Young / Crosby, Stills & Nash : rencontre du 4e type ?

Hasard du calendrier, le grand Neil Young et ses anciens complices Crosby, Stills & Nash se produisent ce début de semaine à Vienne et à Lyon. De quoi fantasmer une fugace reformation surprise de Crosby, Stills, Nash & Young ? Impossible de ne pas y penser.

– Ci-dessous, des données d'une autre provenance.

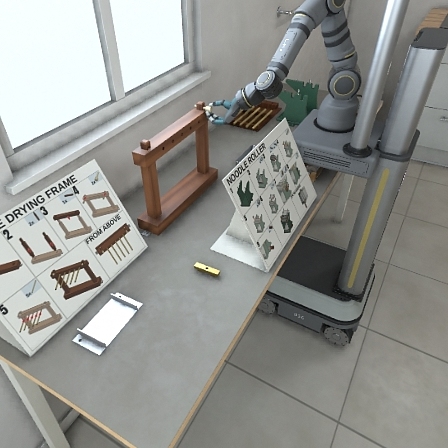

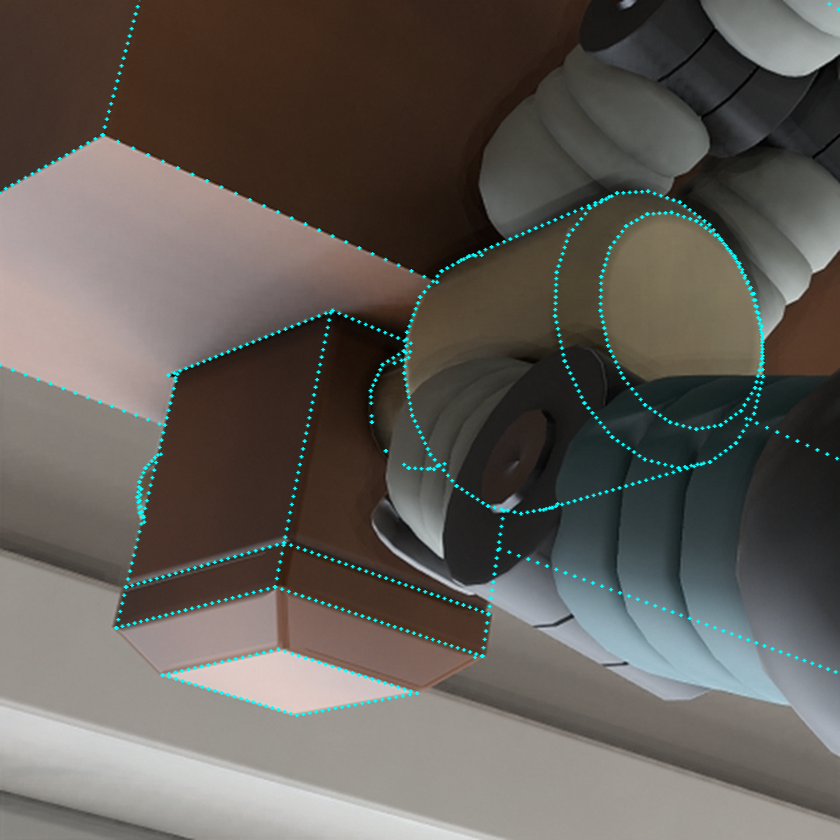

Il est assez inouï de constater qu’à un jour d’intervalle les théâtres antiques de Lyon et de Vienne accueillent des légendes du rock à peine moins antiques mais tout aussi séminales : le trio country-folk Crosby, Stills & Nash d’un côté, pour les Nuits de Fourvière, et leur ancien compère Neil Young, qu’on ne fera à personne l’affront de présenter, pour Vienne. Le fait est que tout au long de leurs carrières respectives les quatre musiciens n’ont cessé de se croiser.

Rencontre de Mort

C’est avec Stephen Stills – futur mari de... Véronique Sanson – que Young débuta l’aventure “commune” au sein de Buffalo Springfield (1966-68) dont le For What it’s Worth est entré dans la légende hippie. Le destin des deux hommes n’a été fait que de séparations et de retrouvailles – s’étant rencontrés une première fois au Canada, ils se recroisent par hasard dans un embouteillage angeleno, Stills reconnaissant la voiture, plutôt unique, de Neil Young : un corbillard baptisé Mort, utilisé pour traverser clandestinement la frontière américano-canadienne. Stills bondit alors de son véhicule pour aller saluer son vieil ami, sans savoir qu’une partie de leur avenir commun se joue là.

À la suite de Buffalo Springfield, Stills fonde avec David Crosby (membre fondateur et congédié des mythiques Byrds) et l’Anglais Graham Nash, qui a connu les grandes heures de la pop british avec The Hollies, l’un des plus grands “super-groupes” – ces formations dont les membres ont déjà connu un grand succès avec d’autres groupes – de l’histoire : Crosby, Stills & Nash.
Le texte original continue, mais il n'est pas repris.